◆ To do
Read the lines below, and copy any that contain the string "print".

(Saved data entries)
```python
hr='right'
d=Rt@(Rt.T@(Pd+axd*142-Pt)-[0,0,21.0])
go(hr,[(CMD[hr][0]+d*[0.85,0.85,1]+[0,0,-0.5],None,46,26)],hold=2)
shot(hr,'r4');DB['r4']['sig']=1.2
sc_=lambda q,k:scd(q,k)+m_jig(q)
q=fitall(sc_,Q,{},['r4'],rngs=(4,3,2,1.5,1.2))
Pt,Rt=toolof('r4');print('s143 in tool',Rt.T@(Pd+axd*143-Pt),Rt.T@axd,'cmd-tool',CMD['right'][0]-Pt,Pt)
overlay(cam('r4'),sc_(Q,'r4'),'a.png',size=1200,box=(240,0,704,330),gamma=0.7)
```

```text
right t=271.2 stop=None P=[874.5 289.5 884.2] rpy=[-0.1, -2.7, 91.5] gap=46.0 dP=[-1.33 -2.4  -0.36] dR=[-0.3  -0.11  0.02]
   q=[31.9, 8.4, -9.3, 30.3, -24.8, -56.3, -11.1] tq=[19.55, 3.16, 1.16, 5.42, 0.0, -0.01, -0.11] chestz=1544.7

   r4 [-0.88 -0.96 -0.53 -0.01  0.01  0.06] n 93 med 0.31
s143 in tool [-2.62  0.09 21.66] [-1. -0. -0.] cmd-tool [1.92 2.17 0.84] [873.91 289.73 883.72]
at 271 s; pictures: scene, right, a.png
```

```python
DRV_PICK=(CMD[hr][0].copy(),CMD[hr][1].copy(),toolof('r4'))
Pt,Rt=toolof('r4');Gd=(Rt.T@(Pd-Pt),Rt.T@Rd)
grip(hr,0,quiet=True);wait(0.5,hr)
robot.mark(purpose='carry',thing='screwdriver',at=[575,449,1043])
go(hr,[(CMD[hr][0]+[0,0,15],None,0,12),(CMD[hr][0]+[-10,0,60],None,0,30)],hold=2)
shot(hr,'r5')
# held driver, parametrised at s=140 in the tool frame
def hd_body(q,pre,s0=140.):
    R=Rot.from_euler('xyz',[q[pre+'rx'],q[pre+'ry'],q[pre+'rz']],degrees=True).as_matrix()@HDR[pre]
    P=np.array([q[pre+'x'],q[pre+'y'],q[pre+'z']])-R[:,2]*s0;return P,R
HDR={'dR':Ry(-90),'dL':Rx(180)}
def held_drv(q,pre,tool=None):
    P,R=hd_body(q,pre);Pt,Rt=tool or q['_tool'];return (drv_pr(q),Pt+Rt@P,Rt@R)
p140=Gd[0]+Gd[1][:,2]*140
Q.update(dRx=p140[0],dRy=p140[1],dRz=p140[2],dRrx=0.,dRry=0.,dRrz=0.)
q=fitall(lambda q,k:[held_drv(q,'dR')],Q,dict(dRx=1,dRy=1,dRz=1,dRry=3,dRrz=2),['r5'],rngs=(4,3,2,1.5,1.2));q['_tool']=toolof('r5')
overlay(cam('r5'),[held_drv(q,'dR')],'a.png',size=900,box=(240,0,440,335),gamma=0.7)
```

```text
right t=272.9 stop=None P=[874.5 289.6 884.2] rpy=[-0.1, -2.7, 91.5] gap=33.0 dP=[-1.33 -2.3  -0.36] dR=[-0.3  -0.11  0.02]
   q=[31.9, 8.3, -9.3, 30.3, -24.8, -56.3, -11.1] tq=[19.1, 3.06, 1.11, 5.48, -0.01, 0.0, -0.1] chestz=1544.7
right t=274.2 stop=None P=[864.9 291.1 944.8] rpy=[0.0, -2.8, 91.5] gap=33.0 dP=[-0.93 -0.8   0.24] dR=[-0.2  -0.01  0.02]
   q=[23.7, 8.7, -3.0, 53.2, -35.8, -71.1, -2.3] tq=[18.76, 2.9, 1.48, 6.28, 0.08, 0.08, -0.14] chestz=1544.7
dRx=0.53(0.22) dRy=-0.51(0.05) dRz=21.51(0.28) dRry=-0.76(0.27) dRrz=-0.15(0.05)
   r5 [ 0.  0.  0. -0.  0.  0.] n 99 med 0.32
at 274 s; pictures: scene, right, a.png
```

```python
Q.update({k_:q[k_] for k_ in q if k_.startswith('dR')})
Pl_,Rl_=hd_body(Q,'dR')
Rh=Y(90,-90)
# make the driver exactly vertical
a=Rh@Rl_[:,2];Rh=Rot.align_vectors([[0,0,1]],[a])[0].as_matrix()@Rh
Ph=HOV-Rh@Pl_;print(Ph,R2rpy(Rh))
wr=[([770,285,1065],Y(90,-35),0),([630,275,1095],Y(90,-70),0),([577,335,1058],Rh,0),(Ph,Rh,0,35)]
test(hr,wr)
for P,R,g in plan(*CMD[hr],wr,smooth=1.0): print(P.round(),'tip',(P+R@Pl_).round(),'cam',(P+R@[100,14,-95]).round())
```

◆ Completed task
Pt,Rt=toolof('r4');print('s143 in tool',Rt.T@(Pd+axd*143-Pt),Rt.T@axd,'cmd-tool',CMD['right'][0]-Pt,Pt)
Ph=HOV-Rh@Pl_;print(Ph,R2rpy(Rh))
for P,R,g in plan(*CMD[hr],wr,smooth=1.0): print(P.round(),'tip',(P+R@Pl_).round(),'cam',(P+R@[100,14,-95]).round())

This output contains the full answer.